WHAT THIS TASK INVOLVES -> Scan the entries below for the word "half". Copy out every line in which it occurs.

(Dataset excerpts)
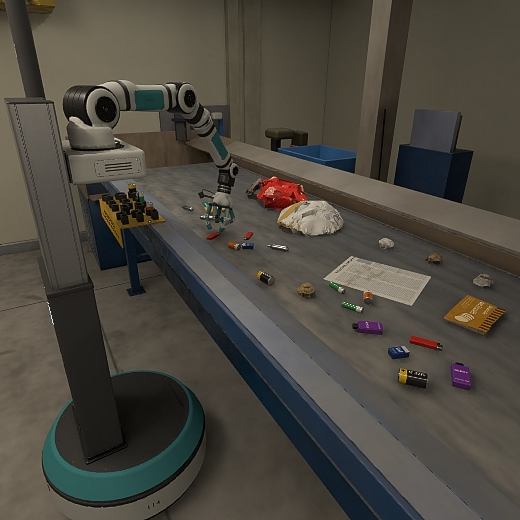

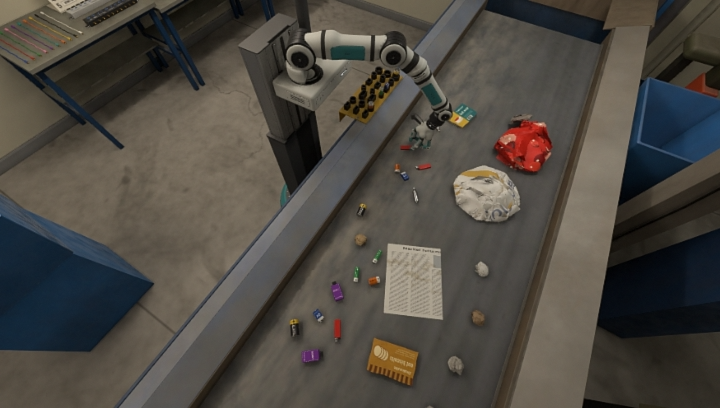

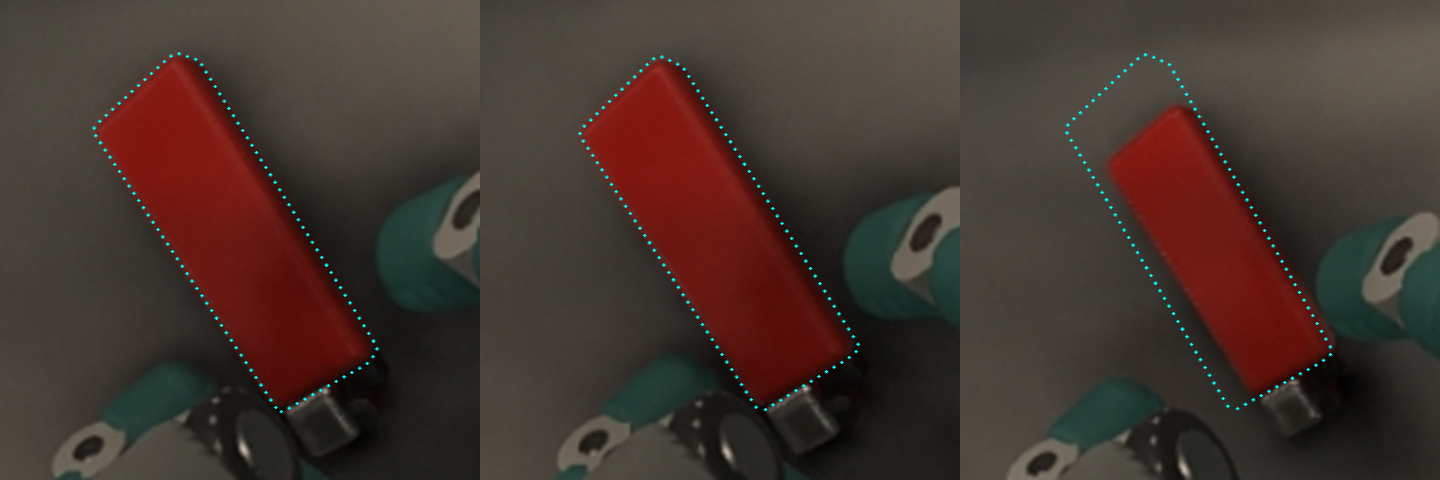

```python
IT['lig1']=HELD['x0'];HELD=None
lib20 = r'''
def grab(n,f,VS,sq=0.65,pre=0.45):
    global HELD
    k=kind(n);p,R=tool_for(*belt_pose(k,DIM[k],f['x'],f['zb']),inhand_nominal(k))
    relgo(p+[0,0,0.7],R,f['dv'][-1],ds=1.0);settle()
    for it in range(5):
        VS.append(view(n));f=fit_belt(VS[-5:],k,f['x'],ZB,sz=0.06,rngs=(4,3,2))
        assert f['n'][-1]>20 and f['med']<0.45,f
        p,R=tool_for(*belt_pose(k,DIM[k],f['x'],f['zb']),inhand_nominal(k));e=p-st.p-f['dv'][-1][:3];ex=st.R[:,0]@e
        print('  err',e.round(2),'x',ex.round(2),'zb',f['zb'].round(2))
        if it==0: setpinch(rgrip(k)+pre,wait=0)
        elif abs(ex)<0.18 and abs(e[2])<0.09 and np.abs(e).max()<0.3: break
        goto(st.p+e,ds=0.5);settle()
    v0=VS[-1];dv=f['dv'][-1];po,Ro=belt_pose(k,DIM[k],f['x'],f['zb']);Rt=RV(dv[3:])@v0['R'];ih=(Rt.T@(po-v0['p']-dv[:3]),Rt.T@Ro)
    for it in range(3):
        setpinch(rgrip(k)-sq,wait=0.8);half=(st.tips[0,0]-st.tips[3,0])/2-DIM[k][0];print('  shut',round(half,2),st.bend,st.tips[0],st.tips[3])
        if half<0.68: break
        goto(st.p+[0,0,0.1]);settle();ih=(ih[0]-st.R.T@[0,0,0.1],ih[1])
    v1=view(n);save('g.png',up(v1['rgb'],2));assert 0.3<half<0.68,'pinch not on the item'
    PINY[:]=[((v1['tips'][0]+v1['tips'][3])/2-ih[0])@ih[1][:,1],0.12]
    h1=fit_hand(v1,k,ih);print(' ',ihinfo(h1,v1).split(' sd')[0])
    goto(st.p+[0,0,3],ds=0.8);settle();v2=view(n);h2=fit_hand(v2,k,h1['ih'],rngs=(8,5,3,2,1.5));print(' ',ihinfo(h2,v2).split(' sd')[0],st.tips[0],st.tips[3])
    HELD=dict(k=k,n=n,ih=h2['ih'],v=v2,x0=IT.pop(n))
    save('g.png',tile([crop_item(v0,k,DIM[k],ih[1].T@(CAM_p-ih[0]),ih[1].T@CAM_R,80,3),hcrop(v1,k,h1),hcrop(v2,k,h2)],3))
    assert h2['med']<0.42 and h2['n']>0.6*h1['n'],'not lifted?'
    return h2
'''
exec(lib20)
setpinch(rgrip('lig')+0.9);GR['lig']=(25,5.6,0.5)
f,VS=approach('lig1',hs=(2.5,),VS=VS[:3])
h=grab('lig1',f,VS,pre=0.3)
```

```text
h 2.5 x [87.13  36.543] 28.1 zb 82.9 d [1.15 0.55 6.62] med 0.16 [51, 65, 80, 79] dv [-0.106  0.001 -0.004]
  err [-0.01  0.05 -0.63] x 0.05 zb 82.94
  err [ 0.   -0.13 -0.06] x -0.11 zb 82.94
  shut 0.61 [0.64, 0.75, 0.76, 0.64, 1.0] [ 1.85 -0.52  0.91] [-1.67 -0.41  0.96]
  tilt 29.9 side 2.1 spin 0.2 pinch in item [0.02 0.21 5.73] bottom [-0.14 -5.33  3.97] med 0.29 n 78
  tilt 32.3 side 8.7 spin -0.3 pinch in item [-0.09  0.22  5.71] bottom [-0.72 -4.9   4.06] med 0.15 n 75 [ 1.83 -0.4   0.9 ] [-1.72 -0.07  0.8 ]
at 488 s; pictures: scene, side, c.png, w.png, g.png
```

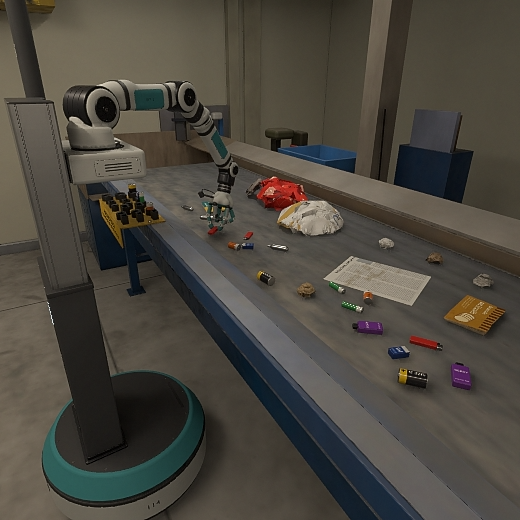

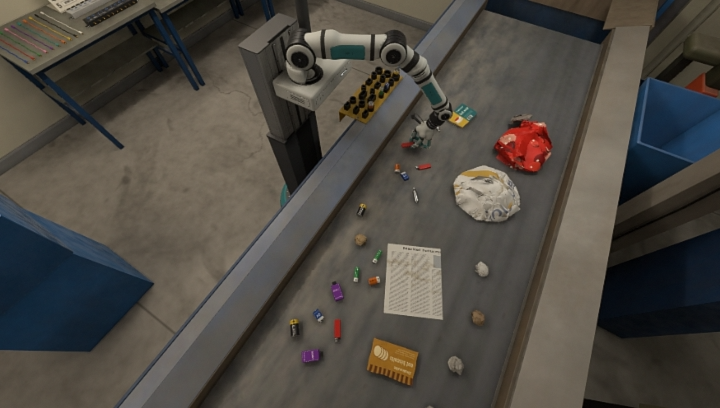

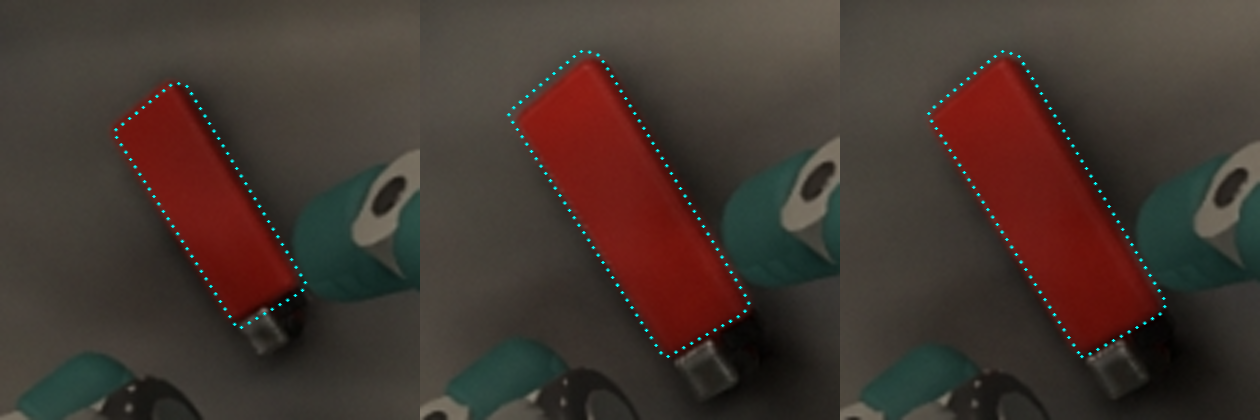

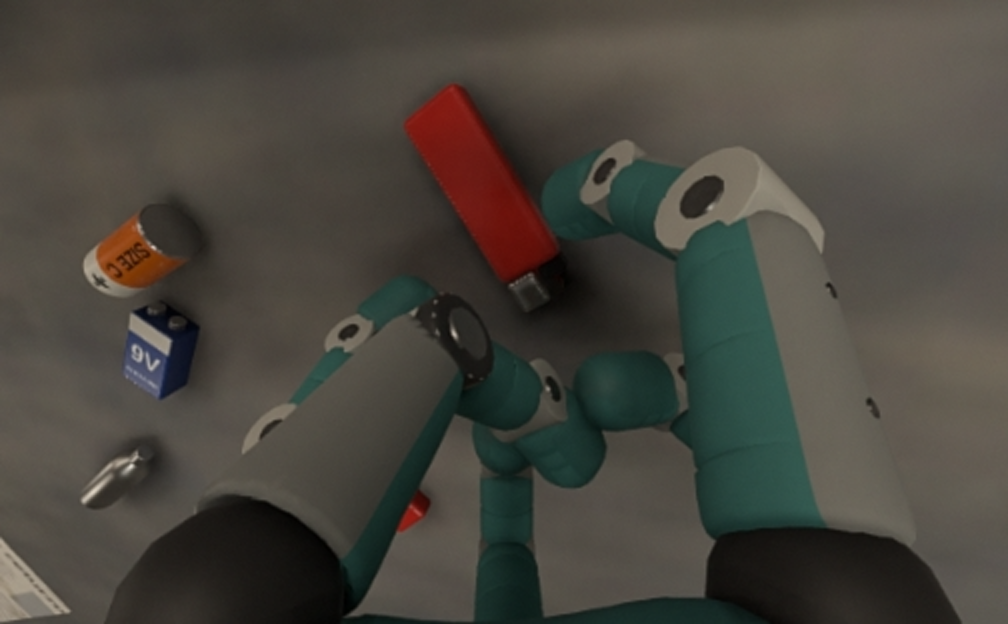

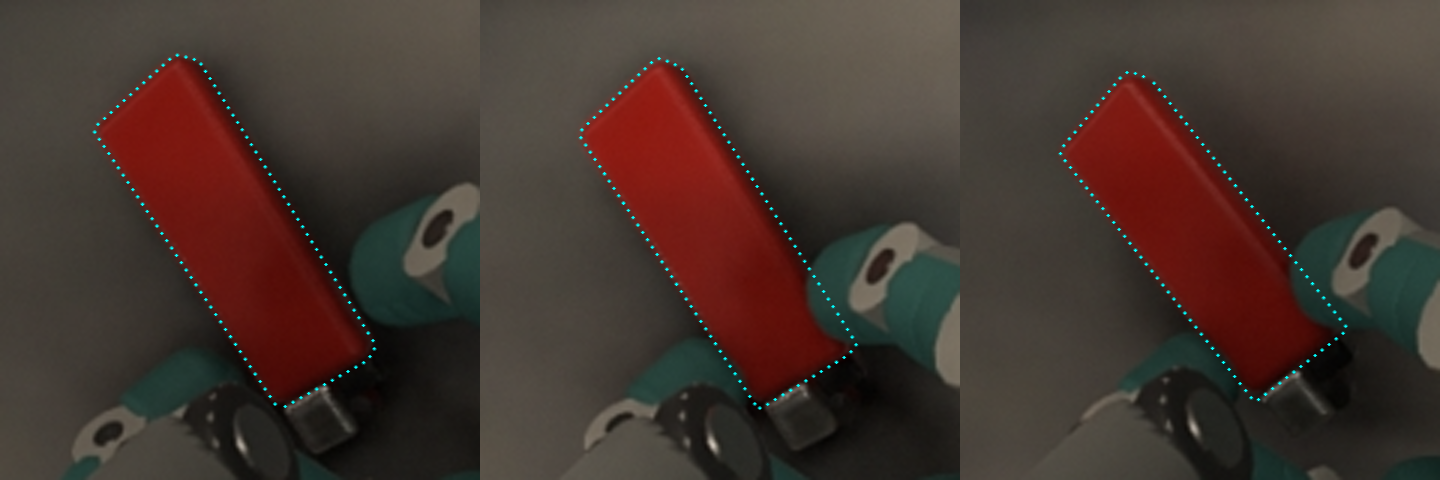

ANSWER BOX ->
        setpinch(rgrip(k)-sq,wait=0.8);half=(st.tips[0,0]-st.tips[3,0])/2-DIM[k][0];print('  shut',round(half,2),st.bend,st.tips[0],st.tips[3])
        if half<0.68: break
    v1=view(n);save('g.png',up(v1['rgb'],2));assert 0.3<half<0.68,'pinch not on the item'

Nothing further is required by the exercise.